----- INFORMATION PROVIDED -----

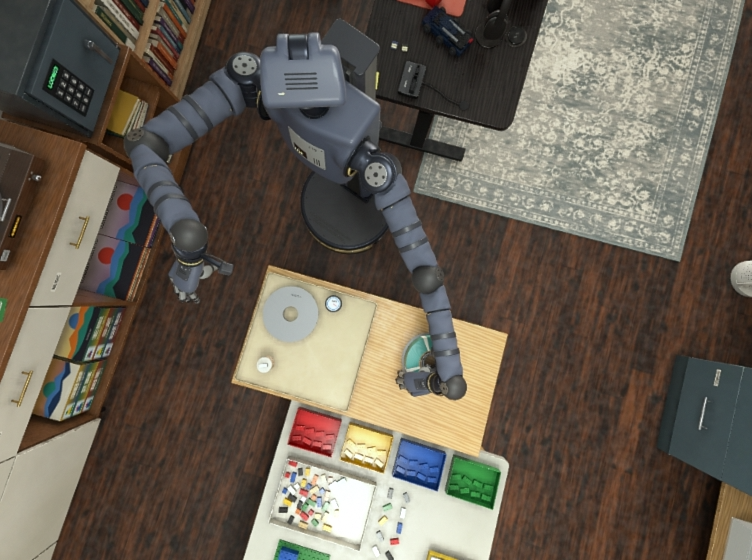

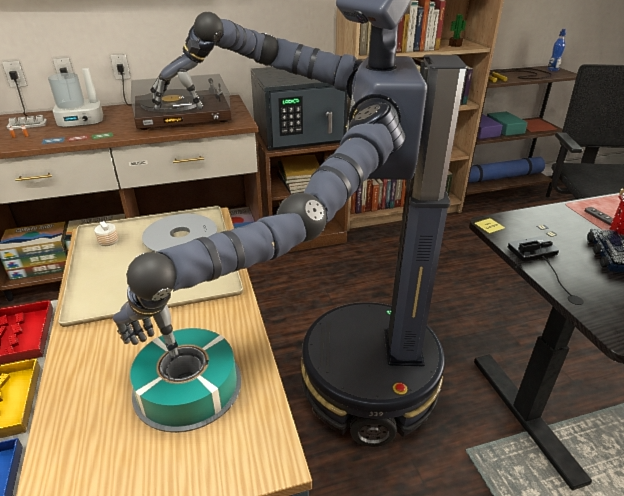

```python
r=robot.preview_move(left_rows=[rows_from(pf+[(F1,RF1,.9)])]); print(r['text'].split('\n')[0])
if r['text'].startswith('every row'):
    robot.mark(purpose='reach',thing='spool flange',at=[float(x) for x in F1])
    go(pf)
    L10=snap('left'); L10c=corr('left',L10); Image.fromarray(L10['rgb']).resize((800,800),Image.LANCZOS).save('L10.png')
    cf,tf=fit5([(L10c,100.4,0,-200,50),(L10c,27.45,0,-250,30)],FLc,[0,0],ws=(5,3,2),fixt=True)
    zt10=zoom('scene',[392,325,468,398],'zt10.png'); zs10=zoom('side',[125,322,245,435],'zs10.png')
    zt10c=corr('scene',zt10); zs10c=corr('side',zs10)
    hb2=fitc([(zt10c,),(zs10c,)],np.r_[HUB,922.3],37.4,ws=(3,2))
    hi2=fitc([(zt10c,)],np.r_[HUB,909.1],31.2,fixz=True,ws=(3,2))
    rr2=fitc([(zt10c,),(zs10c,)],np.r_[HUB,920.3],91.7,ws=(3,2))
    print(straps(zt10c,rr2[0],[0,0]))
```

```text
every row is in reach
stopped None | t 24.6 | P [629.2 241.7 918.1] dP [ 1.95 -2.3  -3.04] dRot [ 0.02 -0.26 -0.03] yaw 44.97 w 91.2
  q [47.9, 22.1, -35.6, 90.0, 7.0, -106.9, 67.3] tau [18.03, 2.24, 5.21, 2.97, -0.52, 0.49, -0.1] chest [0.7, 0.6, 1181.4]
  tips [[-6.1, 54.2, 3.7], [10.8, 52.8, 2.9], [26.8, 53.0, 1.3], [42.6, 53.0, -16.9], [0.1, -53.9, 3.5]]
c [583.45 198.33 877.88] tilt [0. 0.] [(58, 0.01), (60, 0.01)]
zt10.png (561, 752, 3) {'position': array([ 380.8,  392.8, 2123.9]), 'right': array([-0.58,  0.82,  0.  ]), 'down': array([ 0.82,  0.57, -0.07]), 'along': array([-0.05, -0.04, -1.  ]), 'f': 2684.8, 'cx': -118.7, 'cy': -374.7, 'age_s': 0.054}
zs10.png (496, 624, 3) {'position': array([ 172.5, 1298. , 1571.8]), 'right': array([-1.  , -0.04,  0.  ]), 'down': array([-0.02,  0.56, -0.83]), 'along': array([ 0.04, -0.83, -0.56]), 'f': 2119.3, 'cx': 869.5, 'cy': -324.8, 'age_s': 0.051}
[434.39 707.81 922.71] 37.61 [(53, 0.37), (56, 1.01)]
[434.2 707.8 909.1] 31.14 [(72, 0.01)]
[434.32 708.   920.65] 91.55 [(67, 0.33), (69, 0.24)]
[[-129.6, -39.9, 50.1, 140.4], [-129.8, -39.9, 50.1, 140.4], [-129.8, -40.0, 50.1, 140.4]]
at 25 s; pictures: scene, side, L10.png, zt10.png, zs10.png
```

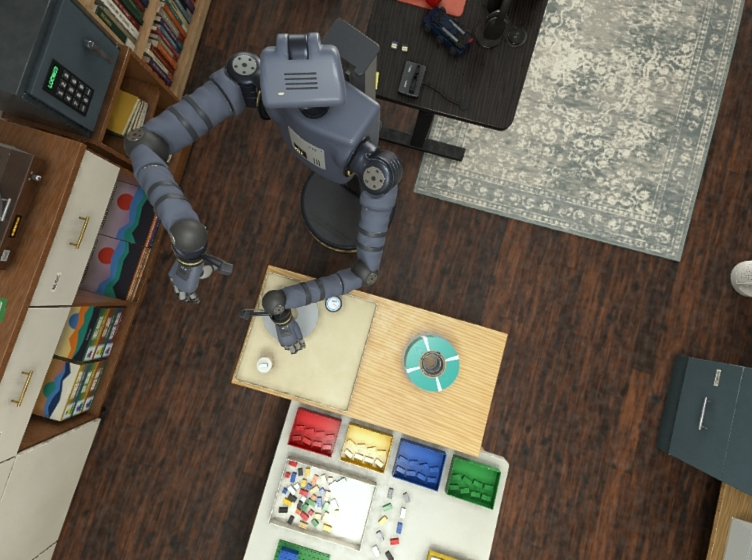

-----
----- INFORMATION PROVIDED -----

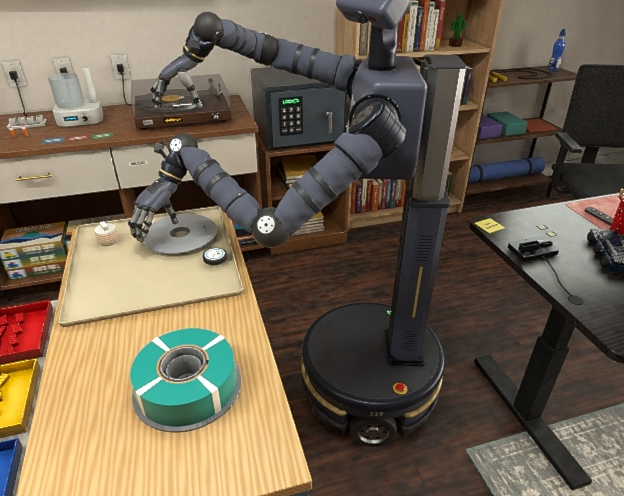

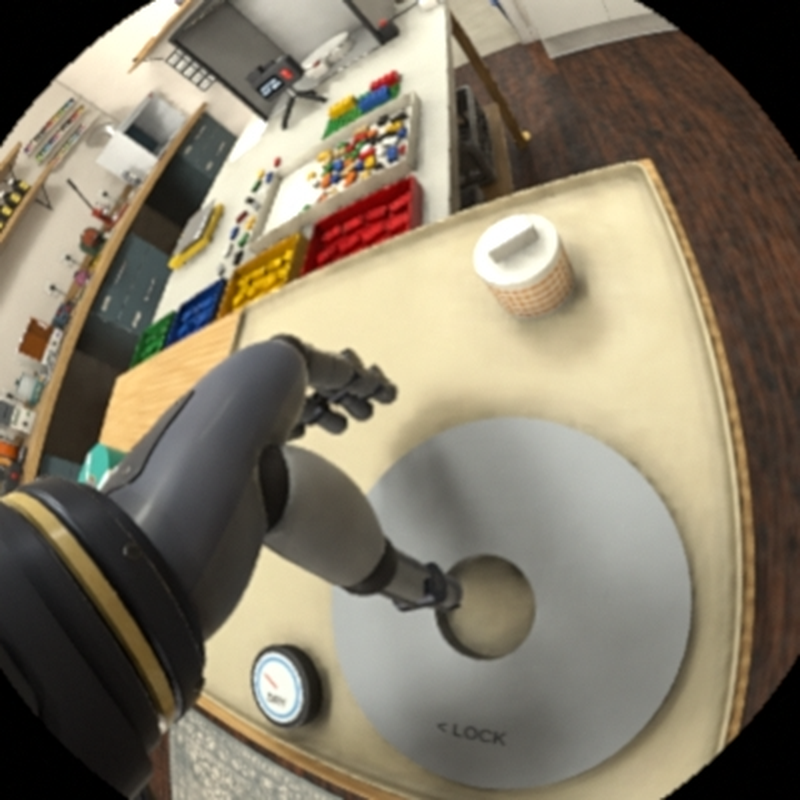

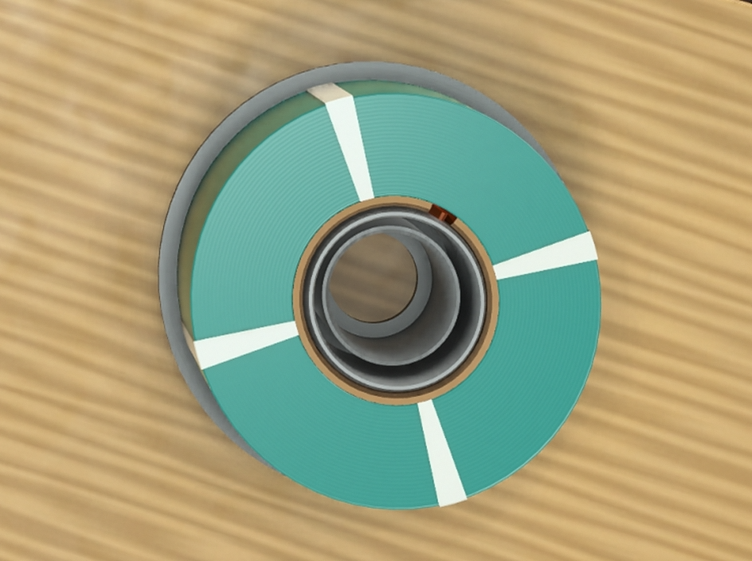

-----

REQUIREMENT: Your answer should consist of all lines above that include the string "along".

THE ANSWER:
zt10.png (561, 752, 3) {'position': array([ 380.8,  392.8, 2123.9]), 'right': array([-0.58,  0.82,  0.  ]), 'down': array([ 0.82,  0.57, -0.07]), 'along': array([-0.05, -0.04, -1.  ]), 'f': 2684.8, 'cx': -118.7, 'cy': -374.7, 'age_s': 0.054}
zs10.png (496, 624, 3) {'position': array([ 172.5, 1298. , 1571.8]), 'right': array([-1.  , -0.04,  0.  ]), 'down': array([-0.02,  0.56, -0.83]), 'along': array([ 0.04, -0.83, -0.56]), 'f': 2119.3, 'cx': 869.5, 'cy': -324.8, 'age_s': 0.051}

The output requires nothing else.